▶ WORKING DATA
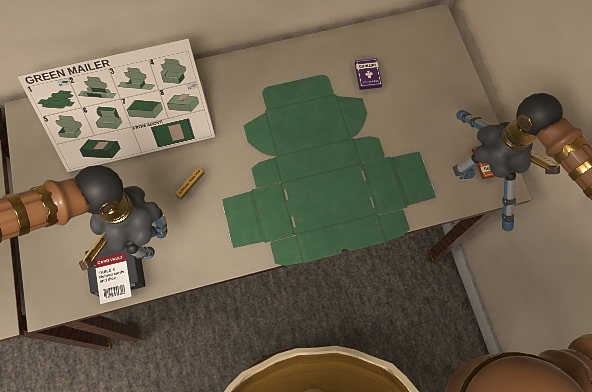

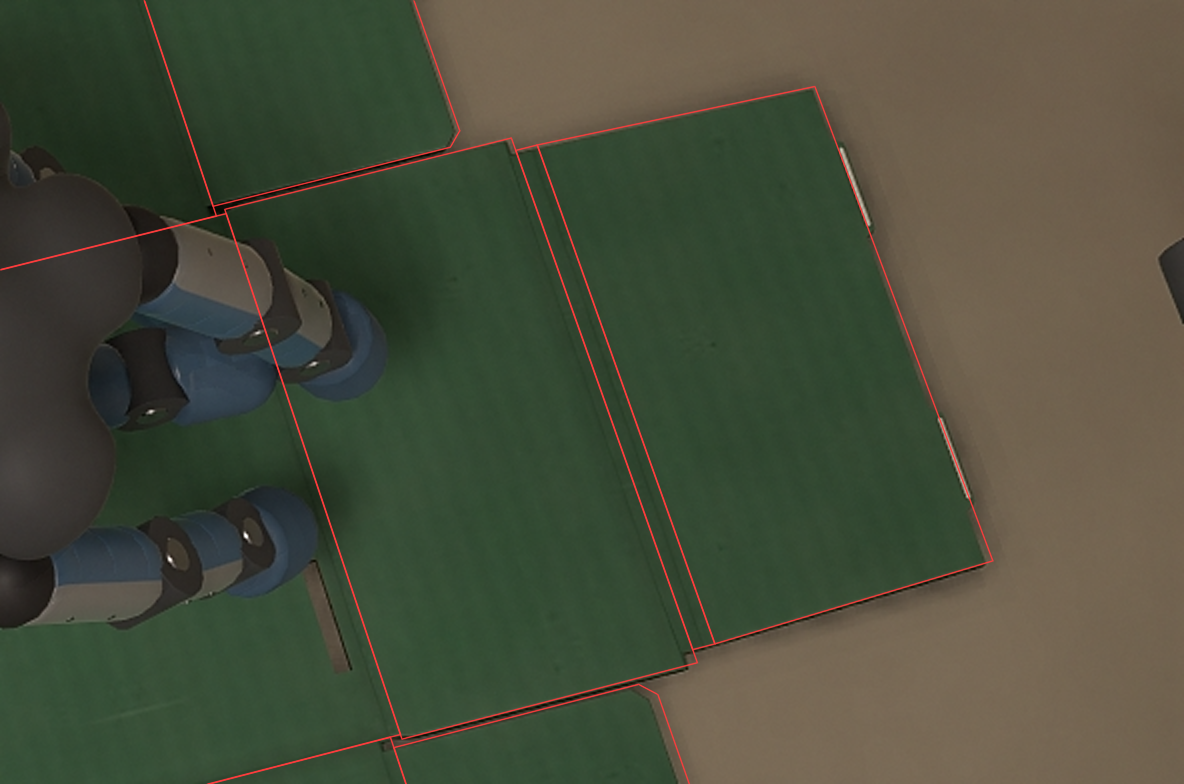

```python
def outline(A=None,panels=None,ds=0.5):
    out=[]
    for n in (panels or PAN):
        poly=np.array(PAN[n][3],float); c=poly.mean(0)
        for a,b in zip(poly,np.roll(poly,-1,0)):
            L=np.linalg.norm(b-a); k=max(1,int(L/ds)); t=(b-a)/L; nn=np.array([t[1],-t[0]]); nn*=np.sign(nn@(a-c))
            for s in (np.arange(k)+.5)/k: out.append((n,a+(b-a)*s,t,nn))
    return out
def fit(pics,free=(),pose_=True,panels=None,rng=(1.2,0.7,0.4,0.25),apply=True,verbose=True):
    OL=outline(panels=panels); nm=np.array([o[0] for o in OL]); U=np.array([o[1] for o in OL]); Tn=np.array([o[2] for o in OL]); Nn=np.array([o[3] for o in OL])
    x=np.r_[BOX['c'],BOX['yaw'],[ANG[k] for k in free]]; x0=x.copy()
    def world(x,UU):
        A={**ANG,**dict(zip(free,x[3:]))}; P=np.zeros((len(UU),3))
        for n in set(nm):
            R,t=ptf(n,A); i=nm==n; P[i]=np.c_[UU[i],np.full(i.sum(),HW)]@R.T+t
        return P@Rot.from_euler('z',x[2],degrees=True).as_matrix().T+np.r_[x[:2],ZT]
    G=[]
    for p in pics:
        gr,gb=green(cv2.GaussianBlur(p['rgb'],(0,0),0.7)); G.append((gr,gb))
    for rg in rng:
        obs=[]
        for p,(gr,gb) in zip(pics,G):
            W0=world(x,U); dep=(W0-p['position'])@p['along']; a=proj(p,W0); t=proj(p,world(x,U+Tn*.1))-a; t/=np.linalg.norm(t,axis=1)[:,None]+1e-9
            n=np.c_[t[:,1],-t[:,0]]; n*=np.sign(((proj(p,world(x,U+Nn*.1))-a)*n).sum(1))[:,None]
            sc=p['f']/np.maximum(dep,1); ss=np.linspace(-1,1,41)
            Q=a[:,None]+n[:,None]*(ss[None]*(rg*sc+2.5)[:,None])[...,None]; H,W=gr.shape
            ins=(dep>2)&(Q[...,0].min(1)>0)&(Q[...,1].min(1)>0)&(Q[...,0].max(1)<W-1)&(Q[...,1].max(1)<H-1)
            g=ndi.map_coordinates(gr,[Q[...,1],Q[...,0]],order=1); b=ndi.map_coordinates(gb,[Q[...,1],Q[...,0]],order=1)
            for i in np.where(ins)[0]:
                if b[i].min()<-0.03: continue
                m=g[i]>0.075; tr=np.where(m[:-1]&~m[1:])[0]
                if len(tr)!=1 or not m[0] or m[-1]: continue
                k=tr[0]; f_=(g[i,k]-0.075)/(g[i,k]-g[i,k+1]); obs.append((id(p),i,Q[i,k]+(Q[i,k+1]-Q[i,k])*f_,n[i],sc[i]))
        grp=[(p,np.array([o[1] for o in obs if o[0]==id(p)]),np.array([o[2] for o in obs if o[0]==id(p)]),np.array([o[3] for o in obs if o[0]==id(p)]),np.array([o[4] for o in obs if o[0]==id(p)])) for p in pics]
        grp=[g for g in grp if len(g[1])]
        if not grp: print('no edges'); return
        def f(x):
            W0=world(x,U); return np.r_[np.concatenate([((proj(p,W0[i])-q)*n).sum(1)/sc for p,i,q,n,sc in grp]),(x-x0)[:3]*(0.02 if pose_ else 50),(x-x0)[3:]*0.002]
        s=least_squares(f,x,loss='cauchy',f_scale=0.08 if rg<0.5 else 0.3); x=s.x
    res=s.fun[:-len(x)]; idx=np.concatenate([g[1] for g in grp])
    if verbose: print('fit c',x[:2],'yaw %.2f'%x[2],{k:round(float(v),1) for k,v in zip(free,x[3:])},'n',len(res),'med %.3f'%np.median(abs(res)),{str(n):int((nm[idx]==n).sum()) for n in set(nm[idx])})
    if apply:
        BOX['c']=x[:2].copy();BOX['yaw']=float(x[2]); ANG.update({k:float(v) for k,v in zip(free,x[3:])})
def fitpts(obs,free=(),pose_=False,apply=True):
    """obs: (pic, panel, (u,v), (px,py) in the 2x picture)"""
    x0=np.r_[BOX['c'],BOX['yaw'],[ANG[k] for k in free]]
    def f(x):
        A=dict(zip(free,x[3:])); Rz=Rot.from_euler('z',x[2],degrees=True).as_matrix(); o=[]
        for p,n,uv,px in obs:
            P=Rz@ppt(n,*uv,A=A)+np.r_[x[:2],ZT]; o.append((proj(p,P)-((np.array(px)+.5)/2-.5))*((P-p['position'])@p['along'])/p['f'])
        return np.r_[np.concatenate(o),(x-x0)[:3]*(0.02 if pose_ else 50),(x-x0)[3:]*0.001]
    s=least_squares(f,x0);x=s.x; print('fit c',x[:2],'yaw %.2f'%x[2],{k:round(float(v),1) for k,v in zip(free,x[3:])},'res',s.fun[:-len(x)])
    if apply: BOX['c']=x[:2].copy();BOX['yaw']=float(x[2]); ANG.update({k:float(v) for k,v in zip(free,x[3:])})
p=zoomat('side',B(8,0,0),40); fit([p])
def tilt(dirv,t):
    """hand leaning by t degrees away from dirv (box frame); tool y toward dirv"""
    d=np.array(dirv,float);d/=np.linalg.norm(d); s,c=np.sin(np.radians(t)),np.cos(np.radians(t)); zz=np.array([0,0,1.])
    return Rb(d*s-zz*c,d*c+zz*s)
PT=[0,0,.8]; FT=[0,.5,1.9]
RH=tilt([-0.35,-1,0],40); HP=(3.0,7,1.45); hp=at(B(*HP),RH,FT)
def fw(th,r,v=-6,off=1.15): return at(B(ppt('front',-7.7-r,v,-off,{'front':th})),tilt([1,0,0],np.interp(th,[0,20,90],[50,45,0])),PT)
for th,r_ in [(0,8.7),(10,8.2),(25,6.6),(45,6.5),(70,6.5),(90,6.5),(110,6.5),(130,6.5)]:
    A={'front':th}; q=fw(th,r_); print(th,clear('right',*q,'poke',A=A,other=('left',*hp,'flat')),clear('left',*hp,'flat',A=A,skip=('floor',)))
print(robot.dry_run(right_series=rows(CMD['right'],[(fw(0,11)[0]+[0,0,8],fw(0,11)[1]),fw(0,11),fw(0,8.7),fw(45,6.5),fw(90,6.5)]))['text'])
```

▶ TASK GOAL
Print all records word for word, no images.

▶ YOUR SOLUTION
```python
def outline(A=None,panels=None,ds=0.5):
    out=[]
    for n in (panels or PAN):
        poly=np.array(PAN[n][3],float); c=poly.mean(0)
        for a,b in zip(poly,np.roll(poly,-1,0)):
            L=np.linalg.norm(b-a); k=max(1,int(L/ds)); t=(b-a)/L; nn=np.array([t[1],-t[0]]); nn*=np.sign(nn@(a-c))
            for s in (np.arange(k)+.5)/k: out.append((n,a+(b-a)*s,t,nn))
    return out
def fit(pics,free=(),pose_=True,panels=None,rng=(1.2,0.7,0.4,0.25),apply=True,verbose=True):
    OL=outline(panels=panels); nm=np.array([o[0] for o in OL]); U=np.array([o[1] for o in OL]); Tn=np.array([o[2] for o in OL]); Nn=np.array([o[3] for o in OL])
    x=np.r_[BOX['c'],BOX['yaw'],[ANG[k] for k in free]]; x0=x.copy()
    def world(x,UU):
        A={**ANG,**dict(zip(free,x[3:]))}; P=np.zeros((len(UU),3))
        for n in set(nm):
            R,t=ptf(n,A); i=nm==n; P[i]=np.c_[UU[i],np.full(i.sum(),HW)]@R.T+t
        return P@Rot.from_euler('z',x[2],degrees=True).as_matrix().T+np.r_[x[:2],ZT]
    G=[]
    for p in pics:
        gr,gb=green(cv2.GaussianBlur(p['rgb'],(0,0),0.7)); G.append((gr,gb))
    for rg in rng:
        obs=[]
        for p,(gr,gb) in zip(pics,G):
            W0=world(x,U); dep=(W0-p['position'])@p['along']; a=proj(p,W0); t=proj(p,world(x,U+Tn*.1))-a; t/=np.linalg.norm(t,axis=1)[:,None]+1e-9
            n=np.c_[t[:,1],-t[:,0]]; n*=np.sign(((proj(p,world(x,U+Nn*.1))-a)*n).sum(1))[:,None]
            sc=p['f']/np.maximum(dep,1); ss=np.linspace(-1,1,41)
            Q=a[:,None]+n[:,None]*(ss[None]*(rg*sc+2.5)[:,None])[...,None]; H,W=gr.shape
            ins=(dep>2)&(Q[...,0].min(1)>0)&(Q[...,1].min(1)>0)&(Q[...,0].max(1)<W-1)&(Q[...,1].max(1)<H-1)
            g=ndi.map_coordinates(gr,[Q[...,1],Q[...,0]],order=1); b=ndi.map_coordinates(gb,[Q[...,1],Q[...,0]],order=1)
            for i in np.where(ins)[0]:
                if b[i].min()<-0.03: continue
                m=g[i]>0.075; tr=np.where(m[:-1]&~m[1:])[0]
                if len(tr)!=1 or not m[0] or m[-1]: continue
                k=tr[0]; f_=(g[i,k]-0.075)/(g[i,k]-g[i,k+1]); obs.append((id(p),i,Q[i,k]+(Q[i,k+1]-Q[i,k])*f_,n[i],sc[i]))
        grp=[(p,np.array([o[1] for o in obs if o[0]==id(p)]),np.array([o[2] for o in obs if o[0]==id(p)]),np.array([o[3] for o in obs if o[0]==id(p)]),np.array([o[4] for o in obs if o[0]==id(p)])) for p in pics]
        grp=[g for g in grp if len(g[1])]
        if not grp: print('no edges'); return
        def f(x):
            W0=world(x,U); return np.r_[np.concatenate([((proj(p,W0[i])-q)*n).sum(1)/sc for p,i,q,n,sc in grp]),(x-x0)[:3]*(0.02 if pose_ else 50),(x-x0)[3:]*0.002]
        s=least_squares(f,x,loss='cauchy',f_scale=0.08 if rg<0.5 else 0.3); x=s.x
    res=s.fun[:-len(x)]; idx=np.concatenate([g[1] for g in grp])
    if verbose: print('fit c',x[:2],'yaw %.2f'%x[2],{k:round(float(v),1) for k,v in zip(free,x[3:])},'n',len(res),'med %.3f'%np.median(abs(res)),{str(n):int((nm[idx]==n).sum()) for n in set(nm[idx])})
    if apply:
        BOX['c']=x[:2].copy();BOX['yaw']=float(x[2]); ANG.update({k:float(v) for k,v in zip(free,x[3:])})
def fitpts(obs,free=(),pose_=False,apply=True):
    """obs: (pic, panel, (u,v), (px,py) in the 2x picture)"""
    x0=np.r_[BOX['c'],BOX['yaw'],[ANG[k] for k in free]]
    def f(x):
        A=dict(zip(free,x[3:])); Rz=Rot.from_euler('z',x[2],degrees=True).as_matrix(); o=[]
        for p,n,uv,px in obs:
            P=Rz@ppt(n,*uv,A=A)+np.r_[x[:2],ZT]; o.append((proj(p,P)-((np.array(px)+.5)/2-.5))*((P-p['position'])@p['along'])/p['f'])
        return np.r_[np.concatenate(o),(x-x0)[:3]*(0.02 if pose_ else 50),(x-x0)[3:]*0.001]
    s=least_squares(f,x0);x=s.x; print('fit c',x[:2],'yaw %.2f'%x[2],{k:round(float(v),1) for k,v in zip(free,x[3:])},'res',s.fun[:-len(x)])
    if apply: BOX['c']=x[:2].copy();BOX['yaw']=float(x[2]); ANG.update({k:float(v) for k,v in zip(free,x[3:])})
p=zoomat('side',B(8,0,0),40); fit([p])
def tilt(dirv,t):
    """hand leaning by t degrees away from dirv (box frame); tool y toward dirv"""
    d=np.array(dirv,float);d/=np.linalg.norm(d); s,c=np.sin(np.radians(t)),np.cos(np.radians(t)); zz=np.array([0,0,1.])
    return Rb(d*s-zz*c,d*c+zz*s)
PT=[0,0,.8]; FT=[0,.5,1.9]
RH=tilt([-0.35,-1,0],40); HP=(3.0,7,1.45); hp=at(B(*HP),RH,FT)
def fw(th,r,v=-6,off=1.15): return at(B(ppt('front',-7.7-r,v,-off,{'front':th})),tilt([1,0,0],np.interp(th,[0,20,90],[50,45,0])),PT)
for th,r_ in [(0,8.7),(10,8.2),(25,6.6),(45,6.5),(70,6.5),(90,6.5),(110,6.5),(130,6.5)]:
    A={'front':th}; q=fw(th,r_); print(th,clear('right',*q,'poke',A=A,other=('left',*hp,'flat')),clear('left',*hp,'flat',A=A,skip=('floor',)))
print(robot.dry_run(right_series=rows(CMD['right'],[(fw(0,11)[0]+[0,0,8],fw(0,11)[1]),fw(0,11),fw(0,8.7),fw(45,6.5),fw(90,6.5)]))['text'])
```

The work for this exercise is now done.